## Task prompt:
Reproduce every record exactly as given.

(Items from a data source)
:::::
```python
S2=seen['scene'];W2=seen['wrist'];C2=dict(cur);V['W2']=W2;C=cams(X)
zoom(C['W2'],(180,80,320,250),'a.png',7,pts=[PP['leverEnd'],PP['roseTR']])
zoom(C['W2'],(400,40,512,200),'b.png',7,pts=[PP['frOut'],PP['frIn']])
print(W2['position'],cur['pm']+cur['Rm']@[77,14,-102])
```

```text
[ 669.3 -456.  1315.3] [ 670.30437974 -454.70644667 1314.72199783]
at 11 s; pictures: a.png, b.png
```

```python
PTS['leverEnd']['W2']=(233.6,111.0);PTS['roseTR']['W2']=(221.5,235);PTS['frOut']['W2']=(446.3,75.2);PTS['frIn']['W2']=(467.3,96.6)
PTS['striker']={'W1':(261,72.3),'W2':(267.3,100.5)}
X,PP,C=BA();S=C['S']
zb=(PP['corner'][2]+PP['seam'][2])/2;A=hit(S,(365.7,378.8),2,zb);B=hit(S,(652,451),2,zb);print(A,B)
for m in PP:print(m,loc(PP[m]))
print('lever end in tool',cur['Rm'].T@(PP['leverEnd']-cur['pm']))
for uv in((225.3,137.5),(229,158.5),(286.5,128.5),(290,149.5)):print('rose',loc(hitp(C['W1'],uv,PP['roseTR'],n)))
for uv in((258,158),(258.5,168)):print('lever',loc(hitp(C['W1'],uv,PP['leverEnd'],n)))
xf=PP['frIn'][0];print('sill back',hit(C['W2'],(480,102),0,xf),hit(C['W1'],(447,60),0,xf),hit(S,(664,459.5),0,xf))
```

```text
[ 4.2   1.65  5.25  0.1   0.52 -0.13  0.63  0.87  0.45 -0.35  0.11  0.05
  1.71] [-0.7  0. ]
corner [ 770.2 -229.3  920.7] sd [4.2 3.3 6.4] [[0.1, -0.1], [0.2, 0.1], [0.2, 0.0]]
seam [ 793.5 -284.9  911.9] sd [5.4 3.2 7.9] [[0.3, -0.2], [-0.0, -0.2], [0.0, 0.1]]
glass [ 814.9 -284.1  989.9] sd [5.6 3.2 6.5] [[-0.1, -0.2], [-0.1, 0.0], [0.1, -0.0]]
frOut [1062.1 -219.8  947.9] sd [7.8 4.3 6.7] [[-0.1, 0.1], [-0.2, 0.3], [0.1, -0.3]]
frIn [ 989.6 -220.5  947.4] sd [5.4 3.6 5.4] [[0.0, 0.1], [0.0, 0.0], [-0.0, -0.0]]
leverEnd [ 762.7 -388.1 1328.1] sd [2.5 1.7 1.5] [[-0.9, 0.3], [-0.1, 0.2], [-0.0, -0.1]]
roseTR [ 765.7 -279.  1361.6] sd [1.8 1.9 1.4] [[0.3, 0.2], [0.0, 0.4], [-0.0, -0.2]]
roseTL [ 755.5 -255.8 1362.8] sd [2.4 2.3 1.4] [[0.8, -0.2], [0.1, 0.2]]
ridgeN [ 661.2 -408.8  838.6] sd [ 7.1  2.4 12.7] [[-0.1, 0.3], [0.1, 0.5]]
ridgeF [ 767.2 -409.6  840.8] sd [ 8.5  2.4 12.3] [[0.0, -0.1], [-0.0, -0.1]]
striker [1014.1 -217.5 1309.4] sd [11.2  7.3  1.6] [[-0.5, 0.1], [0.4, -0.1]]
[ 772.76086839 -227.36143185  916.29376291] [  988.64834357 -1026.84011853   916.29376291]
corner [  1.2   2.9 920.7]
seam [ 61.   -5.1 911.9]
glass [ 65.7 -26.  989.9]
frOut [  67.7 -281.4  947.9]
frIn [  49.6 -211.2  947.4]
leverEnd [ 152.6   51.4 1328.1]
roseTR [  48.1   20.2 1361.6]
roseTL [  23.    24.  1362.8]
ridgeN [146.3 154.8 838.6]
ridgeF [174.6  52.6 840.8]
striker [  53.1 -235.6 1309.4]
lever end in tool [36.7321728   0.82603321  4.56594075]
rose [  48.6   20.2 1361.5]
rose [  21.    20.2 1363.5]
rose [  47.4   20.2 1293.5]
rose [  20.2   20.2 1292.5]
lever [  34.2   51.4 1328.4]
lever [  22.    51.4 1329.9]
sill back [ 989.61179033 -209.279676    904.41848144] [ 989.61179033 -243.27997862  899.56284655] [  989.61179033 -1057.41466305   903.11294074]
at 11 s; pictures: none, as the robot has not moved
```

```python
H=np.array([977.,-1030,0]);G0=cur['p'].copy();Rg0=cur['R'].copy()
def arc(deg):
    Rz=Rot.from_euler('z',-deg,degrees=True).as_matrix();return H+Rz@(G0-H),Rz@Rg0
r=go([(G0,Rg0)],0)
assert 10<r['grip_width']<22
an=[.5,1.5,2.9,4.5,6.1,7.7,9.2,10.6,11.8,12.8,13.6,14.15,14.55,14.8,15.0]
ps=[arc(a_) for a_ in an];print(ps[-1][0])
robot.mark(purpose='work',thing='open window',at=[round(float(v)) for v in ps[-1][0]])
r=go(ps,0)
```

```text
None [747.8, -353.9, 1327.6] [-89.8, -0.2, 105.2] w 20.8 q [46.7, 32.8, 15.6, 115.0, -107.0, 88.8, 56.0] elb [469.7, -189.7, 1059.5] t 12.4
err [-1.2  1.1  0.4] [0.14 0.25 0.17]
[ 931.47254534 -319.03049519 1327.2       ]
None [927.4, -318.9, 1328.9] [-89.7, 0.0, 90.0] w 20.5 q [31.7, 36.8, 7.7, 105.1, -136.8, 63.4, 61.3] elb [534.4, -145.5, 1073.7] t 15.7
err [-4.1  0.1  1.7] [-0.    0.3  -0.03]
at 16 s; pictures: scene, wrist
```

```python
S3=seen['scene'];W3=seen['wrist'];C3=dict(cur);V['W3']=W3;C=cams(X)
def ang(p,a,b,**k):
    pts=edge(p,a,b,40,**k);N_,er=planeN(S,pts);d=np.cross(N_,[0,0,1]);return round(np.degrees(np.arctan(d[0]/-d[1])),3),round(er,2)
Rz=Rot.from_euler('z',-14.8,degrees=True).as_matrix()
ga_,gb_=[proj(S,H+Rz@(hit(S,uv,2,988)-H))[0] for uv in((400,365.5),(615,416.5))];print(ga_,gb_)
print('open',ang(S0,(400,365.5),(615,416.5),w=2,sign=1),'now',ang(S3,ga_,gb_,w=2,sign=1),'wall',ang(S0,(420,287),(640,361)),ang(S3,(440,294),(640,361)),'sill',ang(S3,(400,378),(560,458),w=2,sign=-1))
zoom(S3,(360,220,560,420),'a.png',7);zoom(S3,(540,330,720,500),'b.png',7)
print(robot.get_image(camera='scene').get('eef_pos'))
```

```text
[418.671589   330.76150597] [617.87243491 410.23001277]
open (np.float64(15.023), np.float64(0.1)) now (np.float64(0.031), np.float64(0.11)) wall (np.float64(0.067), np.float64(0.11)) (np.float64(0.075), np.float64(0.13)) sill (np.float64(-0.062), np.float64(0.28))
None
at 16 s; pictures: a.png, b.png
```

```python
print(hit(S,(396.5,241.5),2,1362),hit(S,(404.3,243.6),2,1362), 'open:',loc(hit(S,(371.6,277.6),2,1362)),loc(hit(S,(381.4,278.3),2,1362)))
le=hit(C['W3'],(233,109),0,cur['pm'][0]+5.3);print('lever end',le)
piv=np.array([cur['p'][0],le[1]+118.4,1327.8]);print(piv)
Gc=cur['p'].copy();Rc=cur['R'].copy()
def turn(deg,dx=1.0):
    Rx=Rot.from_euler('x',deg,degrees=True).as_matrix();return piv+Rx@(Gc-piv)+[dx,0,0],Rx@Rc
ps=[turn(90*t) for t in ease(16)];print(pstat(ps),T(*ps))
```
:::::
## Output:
```python
S2=seen['scene'];W2=seen['wrist'];C2=dict(cur);V['W2']=W2;C=cams(X)
zoom(C['W2'],(180,80,320,250),'a.png',7,pts=[PP['leverEnd'],PP['roseTR']])
zoom(C['W2'],(400,40,512,200),'b.png',7,pts=[PP['frOut'],PP['frIn']])
print(W2['position'],cur['pm']+cur['Rm']@[77,14,-102])
```

```text
[ 669.3 -456.  1315.3] [ 670.30437974 -454.70644667 1314.72199783]
at 11 s; pictures: a.png, b.png
```

```python
PTS['leverEnd']['W2']=(233.6,111.0);PTS['roseTR']['W2']=(221.5,235);PTS['frOut']['W2']=(446.3,75.2);PTS['frIn']['W2']=(467.3,96.6)
PTS['striker']={'W1':(261,72.3),'W2':(267.3,100.5)}
X,PP,C=BA();S=C['S']
zb=(PP['corner'][2]+PP['seam'][2])/2;A=hit(S,(365.7,378.8),2,zb);B=hit(S,(652,451),2,zb);print(A,B)
for m in PP:print(m,loc(PP[m]))
print('lever end in tool',cur['Rm'].T@(PP['leverEnd']-cur['pm']))
for uv in((225.3,137.5),(229,158.5),(286.5,128.5),(290,149.5)):print('rose',loc(hitp(C['W1'],uv,PP['roseTR'],n)))
for uv in((258,158),(258.5,168)):print('lever',loc(hitp(C['W1'],uv,PP['leverEnd'],n)))
xf=PP['frIn'][0];print('sill back',hit(C['W2'],(480,102),0,xf),hit(C['W1'],(447,60),0,xf),hit(S,(664,459.5),0,xf))
```

```text
[ 4.2   1.65  5.25  0.1   0.52 -0.13  0.63  0.87  0.45 -0.35  0.11  0.05
  1.71] [-0.7  0. ]
corner [ 770.2 -229.3  920.7] sd [4.2 3.3 6.4] [[0.1, -0.1], [0.2, 0.1], [0.2, 0.0]]
seam [ 793.5 -284.9  911.9] sd [5.4 3.2 7.9] [[0.3, -0.2], [-0.0, -0.2], [0.0, 0.1]]
glass [ 814.9 -284.1  989.9] sd [5.6 3.2 6.5] [[-0.1, -0.2], [-0.1, 0.0], [0.1, -0.0]]
frOut [1062.1 -219.8  947.9] sd [7.8 4.3 6.7] [[-0.1, 0.1], [-0.2, 0.3], [0.1, -0.3]]
frIn [ 989.6 -220.5  947.4] sd [5.4 3.6 5.4] [[0.0, 0.1], [0.0, 0.0], [-0.0, -0.0]]
leverEnd [ 762.7 -388.1 1328.1] sd [2.5 1.7 1.5] [[-0.9, 0.3], [-0.1, 0.2], [-0.0, -0.1]]
roseTR [ 765.7 -279.  1361.6] sd [1.8 1.9 1.4] [[0.3, 0.2], [0.0, 0.4], [-0.0, -0.2]]
roseTL [ 755.5 -255.8 1362.8] sd [2.4 2.3 1.4] [[0.8, -0.2], [0.1, 0.2]]
ridgeN [ 661.2 -408.8  838.6] sd [ 7.1  2.4 12.7] [[-0.1, 0.3], [0.1, 0.5]]
ridgeF [ 767.2 -409.6  840.8] sd [ 8.5  2.4 12.3] [[0.0, -0.1], [-0.0, -0.1]]
striker [1014.1 -217.5 1309.4] sd [11.2  7.3  1.6] [[-0.5, 0.1], [0.4, -0.1]]
[ 772.76086839 -227.36143185  916.29376291] [  988.64834357 -1026.84011853   916.29376291]
corner [  1.2   2.9 920.7]
seam [ 61.   -5.1 911.9]
glass [ 65.7 -26.  989.9]
frOut [  67.7 -281.4  947.9]
frIn [  49.6 -211.2  947.4]
leverEnd [ 152.6   51.4 1328.1]
roseTR [  48.1   20.2 1361.6]
roseTL [  23.    24.  1362.8]
ridgeN [146.3 154.8 838.6]
ridgeF [174.6  52.6 840.8]
striker [  53.1 -235.6 1309.4]
lever end in tool [36.7321728   0.82603321  4.56594075]
rose [  48.6   20.2 1361.5]
rose [  21.    20.2 1363.5]
rose [  47.4   20.2 1293.5]
rose [  20.2   20.2 1292.5]
lever [  34.2   51.4 1328.4]
lever [  22.    51.4 1329.9]
sill back [ 989.61179033 -209.279676    904.41848144] [ 989.61179033 -243.27997862  899.56284655] [  989.61179033 -1057.41466305   903.11294074]
at 11 s; pictures: none, as the robot has not moved
```

```python
H=np.array([977.,-1030,0]);G0=cur['p'].copy();Rg0=cur['R'].copy()
def arc(deg):
    Rz=Rot.from_euler('z',-deg,degrees=True).as_matrix();return H+Rz@(G0-H),Rz@Rg0
r=go([(G0,Rg0)],0)
assert 10<r['grip_width']<22
an=[.5,1.5,2.9,4.5,6.1,7.7,9.2,10.6,11.8,12.8,13.6,14.15,14.55,14.8,15.0]
ps=[arc(a_) for a_ in an];print(ps[-1][0])
robot.mark(purpose='work',thing='open window',at=[round(float(v)) for v in ps[-1][0]])
r=go(ps,0)
```

```text
None [747.8, -353.9, 1327.6] [-89.8, -0.2, 105.2] w 20.8 q [46.7, 32.8, 15.6, 115.0, -107.0, 88.8, 56.0] elb [469.7, -189.7, 1059.5] t 12.4
err [-1.2  1.1  0.4] [0.14 0.25 0.17]
[ 931.47254534 -319.03049519 1327.2       ]
None [927.4, -318.9, 1328.9] [-89.7, 0.0, 90.0] w 20.5 q [31.7, 36.8, 7.7, 105.1, -136.8, 63.4, 61.3] elb [534.4, -145.5, 1073.7] t 15.7
err [-4.1  0.1  1.7] [-0.    0.3  -0.03]
at 16 s; pictures: scene, wrist
```

```python
S3=seen['scene'];W3=seen['wrist'];C3=dict(cur);V['W3']=W3;C=cams(X)
def ang(p,a,b,**k):
    pts=edge(p,a,b,40,**k);N_,er=planeN(S,pts);d=np.cross(N_,[0,0,1]);return round(np.degrees(np.arctan(d[0]/-d[1])),3),round(er,2)
Rz=Rot.from_euler('z',-14.8,degrees=True).as_matrix()
ga_,gb_=[proj(S,H+Rz@(hit(S,uv,2,988)-H))[0] for uv in((400,365.5),(615,416.5))];print(ga_,gb_)
print('open',ang(S0,(400,365.5),(615,416.5),w=2,sign=1),'now',ang(S3,ga_,gb_,w=2,sign=1),'wall',ang(S0,(420,287),(640,361)),ang(S3,(440,294),(640,361)),'sill',ang(S3,(400,378),(560,458),w=2,sign=-1))
zoom(S3,(360,220,560,420),'a.png',7);zoom(S3,(540,330,720,500),'b.png',7)
print(robot.get_image(camera='scene').get('eef_pos'))
```

```text
[418.671589   330.76150597] [617.87243491 410.23001277]
open (np.float64(15.023), np.float64(0.1)) now (np.float64(0.031), np.float64(0.11)) wall (np.float64(0.067), np.float64(0.11)) (np.float64(0.075), np.float64(0.13)) sill (np.float64(-0.062), np.float64(0.28))
None
at 16 s; pictures: a.png, b.png
```

```python
print(hit(S,(396.5,241.5),2,1362),hit(S,(404.3,243.6),2,1362), 'open:',loc(hit(S,(371.6,277.6),2,1362)),loc(hit(S,(381.4,278.3),2,1362)))
le=hit(C['W3'],(233,109),0,cur['pm'][0]+5.3);print('lever end',le)
piv=np.array([cur['p'][0],le[1]+118.4,1327.8]);print(piv)
Gc=cur['p'].copy();Rc=cur['R'].copy()
def turn(deg,dx=1.0):
    Rx=Rot.from_euler('x',deg,degrees=True).as_matrix();return piv+Rx@(Gc-piv)+[dx,0,0],Rx@Rc
ps=[turn(90*t) for t in ease(16)];print(pstat(ps),T(*ps))
```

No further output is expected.